そして、その村を上空から眺めて見ても、周囲には村や町らしきものは見当たらない。
ただ、広大な森がそばに広がる、牧歌的な村。
「この村を拠点にしようか……って、なんだ?」
滞在するには理想的な村だと思い、高度を下げようかと思ったその時だ。
ふと、森から出てきて、砂煙を上げながら村を目指す集団に気がついた。
それが何かを確かめようと、アルフリートはじっと目を凝らす。
よく見ると、一体ではそんなに大きくはない。
自分達竜族や人間と比較して、小さな体。
そして、一番特徴的なのは、体を覆う皮膚が緑色であることだった。
「……ゴブリンか?」
その状況から判断する感じでは、森に住んでいたゴブリンが村を襲おうとしているところ。
「手助けに行くか」
アルフリートが呟く。
こんな辺境の村だ。

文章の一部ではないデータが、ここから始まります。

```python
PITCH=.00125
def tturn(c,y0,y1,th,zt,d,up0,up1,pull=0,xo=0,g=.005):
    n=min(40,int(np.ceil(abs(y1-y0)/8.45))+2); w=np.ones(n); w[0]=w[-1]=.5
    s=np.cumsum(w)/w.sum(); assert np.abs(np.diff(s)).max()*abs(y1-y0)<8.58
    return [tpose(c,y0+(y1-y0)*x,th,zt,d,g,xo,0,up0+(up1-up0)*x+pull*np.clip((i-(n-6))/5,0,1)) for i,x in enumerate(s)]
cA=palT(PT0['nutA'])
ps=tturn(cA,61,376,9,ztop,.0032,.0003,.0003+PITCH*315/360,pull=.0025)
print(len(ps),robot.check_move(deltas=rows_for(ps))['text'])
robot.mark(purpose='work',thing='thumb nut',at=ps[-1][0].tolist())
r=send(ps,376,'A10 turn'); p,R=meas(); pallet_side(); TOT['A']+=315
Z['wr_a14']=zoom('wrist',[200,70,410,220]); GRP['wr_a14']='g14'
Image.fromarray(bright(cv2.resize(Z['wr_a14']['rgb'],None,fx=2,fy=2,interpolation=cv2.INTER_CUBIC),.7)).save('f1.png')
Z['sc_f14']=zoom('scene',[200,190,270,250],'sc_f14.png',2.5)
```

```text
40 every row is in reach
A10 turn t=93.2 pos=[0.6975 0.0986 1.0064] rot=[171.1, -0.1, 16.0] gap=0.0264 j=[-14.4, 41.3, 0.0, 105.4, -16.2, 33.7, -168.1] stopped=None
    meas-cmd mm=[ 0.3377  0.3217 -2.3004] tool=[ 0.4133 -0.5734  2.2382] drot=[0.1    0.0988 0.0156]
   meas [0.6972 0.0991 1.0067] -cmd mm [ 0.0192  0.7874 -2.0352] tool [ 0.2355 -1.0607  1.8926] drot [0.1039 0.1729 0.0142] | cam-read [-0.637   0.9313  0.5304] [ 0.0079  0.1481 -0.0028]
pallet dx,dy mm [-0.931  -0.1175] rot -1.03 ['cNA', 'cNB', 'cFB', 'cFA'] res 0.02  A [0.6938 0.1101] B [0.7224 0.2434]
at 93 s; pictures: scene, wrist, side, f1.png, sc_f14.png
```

武力を備えているとも思えず、ゴブリンとはいえ、集団で襲われたら被害は免れないだろうと思ったからだ。
バサリ。
アルフリートの背に生えている翼が、大きくなり、彼の体が頭から赤竜のそれに変化していく。
まずは頬を中心とした顔を赤い鱗が覆いだし、体の形が変わり、全身を赤く美しく強靭な竜の鱗が飾る。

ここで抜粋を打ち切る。